On 9/09/2015 8:56 am, Stathis Papaioannou wrote:
On 8 September 2015 at 22:11, Bruce Kellett <bhkell...@optusnet.com.au
<mailto:bhkell...@optusnet.com.au>> wrote:
On 8/09/2015 9:14 pm, Stathis Papaioannou wrote:
On 8 September 2015 at 20:48, Bruce Kellett
<bhkell...@optusnet.com.au <mailto:bhkell...@optusnet.com.au>> wrote:
On 8/09/2015 8:40 pm, Stathis Papaioannou wrote:
On 8 September 2015 at 17:39, Bruce Kellett
<bhkell...@optusnet.com.au
<mailto:bhkell...@optusnet.com.au>> wrote:
On 8/09/2015 4:56 pm, Stathis Papaioannou wrote:
I will ask you the same question as I did Brent: do you
conclude from the fact that when you toss a coin it
comes up either as head or tails that the world does
not split into two parallel versions of you, one of
which sees heads and the other tails?
I would conclude that a coin toss does not provide any
evidence for multiple worlds or a split. The only
evidence we have from this data is that the outcome of
the toss is uncertain. There is no evidence there for
any split of anything.
It is not evidence FOR a split but is it evidence AGAINST a
split?
It is evidence that the assumption of a split is not
necessary in order to understand everyday happenings. So, by
the application of Occam's Razor, no split happens.

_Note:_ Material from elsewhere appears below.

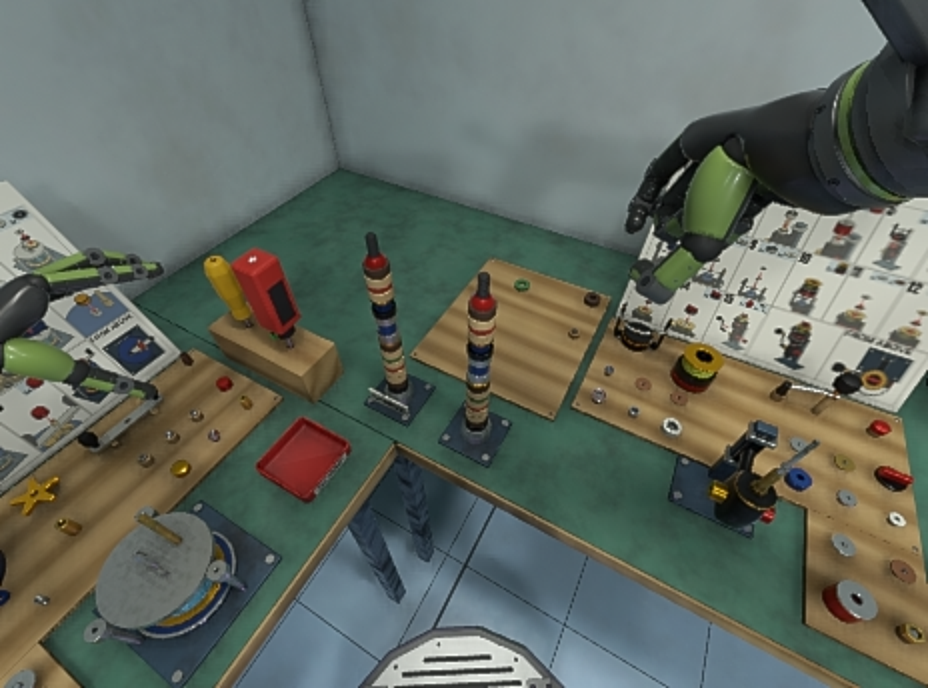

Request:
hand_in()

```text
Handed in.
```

So you agree that we would still observe the probabilities we do
if we lived in a deterministic world in whaich all possibilities
are realised?
No, because not all possibilities happen in this world. If all
possibilities were realized in this world, then there would be no
uncertainty, no probabilities. Possibility and actuality would be
the same thing. All the horses would win the Melbourne cup; and we
don't live in such a world.
Obviously, not all possibilities happen in this world, but they might
happen in parallel worlds that don't interact with each other. The
argument is that probabilities emerge from this, since you don't know
which world you will find yourself in. You bet on the favourite in the
race because you think you are more likely to end up in a world in
which the favourite wins.
In other words, probabilities can make perfect sense in a single
deterministic world. This was understood a long time ago with the
development of statistical mechanics. The idea that "all possibilities
happen in parallel worlds" does not actually make a lot of sense. There
is no current physical theory that implies this (without the addition of
a lot of unevidenced assumptions). So probabilities do not emerge from
this, they come from quite simple assumptions of randomness and ignorance.
Probability in the MWI of quantum mechanics is problematic. Regardless
of claims to be able to derive the Born Rule in Everettian models, all
attempts fail because they are circular -- they need the Born rule in
order to have non-interacting worlds, so you cannot then use these
independent worlds to derive the Born rule. Gleason's theorem is no help
-- it suffers from all the same problems as the Deutsch-Wallace approach.